Also an anonymous function may be used:
go func (a int) {
// do stuff
}(42)
package main
import (
"fmt"
"sync"
"time"
)
// SafeCounter is safe to use concurrently.
type SafeCounter struct {
v map[string]int
mux sync.Mutex
}
// Inc increments the counter for the given key.
func (c *SafeCounter) Inc(key string) {
c.mux.Lock()
// Lock so only one goroutine at a time can access the map c.v.
c.v[key]++
c.mux.Unlock()
}
// Value returns the current value of the counter for the given key.
func (c *SafeCounter) Value(key string) int {
c.mux.Lock()
// Lock so only one goroutine at a time can access the map c.v.
defer c.mux.Unlock()
return c.v[key]
}
func main() {
c := SafeCounter{v: make(map[string]int)}
for i := 0; i < 1000; i++ {
go c.Inc("somekey")
}
time.Sleep(time.Second)
fmt.Println(c.Value("somekey"))
}
The sync
package also includes RWMutex which allows to only lock read and/or write operations.

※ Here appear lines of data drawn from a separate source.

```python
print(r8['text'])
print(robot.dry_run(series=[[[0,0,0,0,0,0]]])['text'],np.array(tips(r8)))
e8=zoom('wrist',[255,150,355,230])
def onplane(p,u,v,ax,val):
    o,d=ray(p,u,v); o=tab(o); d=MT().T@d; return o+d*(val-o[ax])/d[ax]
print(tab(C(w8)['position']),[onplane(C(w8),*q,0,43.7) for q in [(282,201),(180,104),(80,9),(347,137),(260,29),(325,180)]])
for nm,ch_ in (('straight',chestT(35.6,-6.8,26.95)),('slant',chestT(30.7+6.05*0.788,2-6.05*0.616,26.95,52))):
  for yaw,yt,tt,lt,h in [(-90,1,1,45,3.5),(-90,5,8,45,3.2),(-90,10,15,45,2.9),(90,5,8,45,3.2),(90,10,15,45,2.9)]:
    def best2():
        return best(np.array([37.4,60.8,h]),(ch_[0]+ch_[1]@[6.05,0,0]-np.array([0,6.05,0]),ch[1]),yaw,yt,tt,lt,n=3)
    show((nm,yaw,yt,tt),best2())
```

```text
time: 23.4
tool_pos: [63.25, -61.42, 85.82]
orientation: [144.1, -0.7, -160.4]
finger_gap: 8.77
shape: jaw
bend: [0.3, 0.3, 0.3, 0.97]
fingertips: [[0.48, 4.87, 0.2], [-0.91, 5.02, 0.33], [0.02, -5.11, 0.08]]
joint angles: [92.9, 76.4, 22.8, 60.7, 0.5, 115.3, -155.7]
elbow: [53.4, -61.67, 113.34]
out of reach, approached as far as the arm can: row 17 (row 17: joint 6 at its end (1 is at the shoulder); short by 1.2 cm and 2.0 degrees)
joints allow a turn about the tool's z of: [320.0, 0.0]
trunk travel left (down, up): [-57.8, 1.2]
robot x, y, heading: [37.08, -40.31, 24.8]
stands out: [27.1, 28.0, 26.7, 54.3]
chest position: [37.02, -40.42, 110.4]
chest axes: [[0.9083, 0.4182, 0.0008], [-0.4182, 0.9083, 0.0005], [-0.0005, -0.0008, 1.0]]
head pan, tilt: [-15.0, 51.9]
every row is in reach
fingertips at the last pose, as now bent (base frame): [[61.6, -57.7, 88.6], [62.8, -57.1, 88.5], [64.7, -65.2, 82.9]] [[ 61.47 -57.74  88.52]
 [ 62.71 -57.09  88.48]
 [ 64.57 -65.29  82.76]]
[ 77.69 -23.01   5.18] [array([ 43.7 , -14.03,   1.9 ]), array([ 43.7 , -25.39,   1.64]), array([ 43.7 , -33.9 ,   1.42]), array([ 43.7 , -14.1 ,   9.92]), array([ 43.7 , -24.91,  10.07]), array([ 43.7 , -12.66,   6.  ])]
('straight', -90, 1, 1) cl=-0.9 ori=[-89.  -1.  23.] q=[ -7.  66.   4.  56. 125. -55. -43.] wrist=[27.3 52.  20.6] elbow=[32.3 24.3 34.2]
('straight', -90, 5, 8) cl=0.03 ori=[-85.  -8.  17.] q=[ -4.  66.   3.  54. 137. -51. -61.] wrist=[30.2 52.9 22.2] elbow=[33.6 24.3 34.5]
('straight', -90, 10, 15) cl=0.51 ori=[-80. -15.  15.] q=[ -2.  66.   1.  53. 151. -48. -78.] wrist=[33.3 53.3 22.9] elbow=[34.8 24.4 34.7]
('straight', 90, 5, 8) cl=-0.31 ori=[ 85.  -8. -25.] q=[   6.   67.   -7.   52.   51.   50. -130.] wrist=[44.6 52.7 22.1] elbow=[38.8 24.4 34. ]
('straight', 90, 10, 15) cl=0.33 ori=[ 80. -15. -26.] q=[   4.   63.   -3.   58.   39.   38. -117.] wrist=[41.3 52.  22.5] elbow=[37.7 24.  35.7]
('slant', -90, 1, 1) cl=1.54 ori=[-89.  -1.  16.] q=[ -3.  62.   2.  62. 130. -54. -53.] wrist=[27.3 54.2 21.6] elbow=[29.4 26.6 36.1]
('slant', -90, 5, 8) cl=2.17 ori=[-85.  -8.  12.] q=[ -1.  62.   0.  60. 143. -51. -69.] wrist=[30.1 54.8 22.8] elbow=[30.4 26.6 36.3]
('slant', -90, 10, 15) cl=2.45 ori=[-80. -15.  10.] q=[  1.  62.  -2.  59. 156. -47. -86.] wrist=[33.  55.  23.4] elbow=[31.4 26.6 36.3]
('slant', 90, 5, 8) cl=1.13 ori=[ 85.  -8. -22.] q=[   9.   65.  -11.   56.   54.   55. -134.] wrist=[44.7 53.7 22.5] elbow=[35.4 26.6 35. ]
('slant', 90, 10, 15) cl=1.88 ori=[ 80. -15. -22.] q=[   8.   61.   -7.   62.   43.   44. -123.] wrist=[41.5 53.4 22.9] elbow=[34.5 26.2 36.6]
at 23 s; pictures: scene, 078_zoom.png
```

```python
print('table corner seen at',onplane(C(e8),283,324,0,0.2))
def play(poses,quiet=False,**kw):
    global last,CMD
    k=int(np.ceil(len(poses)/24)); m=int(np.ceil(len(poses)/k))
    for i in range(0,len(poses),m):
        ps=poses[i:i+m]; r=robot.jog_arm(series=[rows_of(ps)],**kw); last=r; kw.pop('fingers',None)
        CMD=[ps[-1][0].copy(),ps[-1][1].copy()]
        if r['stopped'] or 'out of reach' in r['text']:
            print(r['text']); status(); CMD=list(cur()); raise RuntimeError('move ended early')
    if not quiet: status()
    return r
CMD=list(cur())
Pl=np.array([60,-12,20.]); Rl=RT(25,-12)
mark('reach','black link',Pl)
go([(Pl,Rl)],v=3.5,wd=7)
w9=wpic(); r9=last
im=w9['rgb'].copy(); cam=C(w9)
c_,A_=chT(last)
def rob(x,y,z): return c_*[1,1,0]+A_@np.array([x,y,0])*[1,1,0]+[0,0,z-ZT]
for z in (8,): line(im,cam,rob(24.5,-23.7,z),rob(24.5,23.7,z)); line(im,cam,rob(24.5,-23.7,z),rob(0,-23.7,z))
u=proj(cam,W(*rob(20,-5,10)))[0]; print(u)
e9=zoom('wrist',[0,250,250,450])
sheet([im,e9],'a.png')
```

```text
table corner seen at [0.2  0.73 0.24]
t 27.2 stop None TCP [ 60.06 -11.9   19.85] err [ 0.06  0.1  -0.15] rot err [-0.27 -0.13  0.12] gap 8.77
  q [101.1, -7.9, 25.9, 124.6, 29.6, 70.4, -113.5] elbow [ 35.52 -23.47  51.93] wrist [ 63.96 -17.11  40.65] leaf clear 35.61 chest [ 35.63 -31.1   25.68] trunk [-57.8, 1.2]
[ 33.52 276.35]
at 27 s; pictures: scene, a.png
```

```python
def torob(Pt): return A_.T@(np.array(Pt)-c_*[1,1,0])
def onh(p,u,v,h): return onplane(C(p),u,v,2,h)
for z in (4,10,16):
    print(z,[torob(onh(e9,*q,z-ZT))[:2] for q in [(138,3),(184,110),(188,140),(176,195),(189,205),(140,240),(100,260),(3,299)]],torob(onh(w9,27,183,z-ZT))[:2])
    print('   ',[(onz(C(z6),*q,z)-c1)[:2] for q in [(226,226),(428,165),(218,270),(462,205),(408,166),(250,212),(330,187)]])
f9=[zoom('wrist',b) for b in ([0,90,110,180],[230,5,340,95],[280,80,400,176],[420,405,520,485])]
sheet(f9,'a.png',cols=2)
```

Channels are concurrency-safe communication objects. See more info in the channels section of the tutorial.
func sum(s []int, c chan int) {
sum := 0
for _, v := range s {
sum += v
}
c <- sum // send sum to channel
}
func main() {
s := []int{7, 2, 8, -9, 4, 8}
c := make(chan int)
go sum(s[:len(s)/2], c)
go sum(s[len(s)/2:], c)
x, y := <-c, <-c // receive from channel
}
Buffered chanells have length (length can be tested with cap
function)
c := make(chan int, 2)
c <- 1
c <- 2
// Will get an error if overfill the channel
// c <- 3 // fatal error: all goroutines are asleep - deadlock
Sender can close channels to tell no more values are comming. Receivers can test if a channel is closed using the second parameter.
Receiving from a closed channels returns the zero value inmediately.
func fibonacci(n int, c chan int) {
x, y := 0, 1
for i := 0; i < n; i++ {
c <- x
x, y = y, x+y
}
close(c)
}
func main() {
c := make(chan int, 10)
go fibonnaci(cap(c), c)
for i := range c {
fmt.Println(i)
}
}
select
lets a goroutine wait on multiple communication operations. It blocks until one of the cases can run and choses ramdonly if multiple can run.
func fibonacci(c, quit chan it) {
x, y := 0, 1
for {
select {
case c <- x:
x, y = y, x+y
case <- quit:
fmt.Println("I'm done!")
return
}
}
}
func main() {
c := make(chan int)
quit := make(chan int)
go func() {
for i := 0; i < 10; i++ {
fmt.Println( <- c)
}
quit <- 0
}()
fibonacci(c, quit)
}
A default case in slect let us try a send/receive without blocking
func main() {
tick := time.Tick(100 * time.Millisecond)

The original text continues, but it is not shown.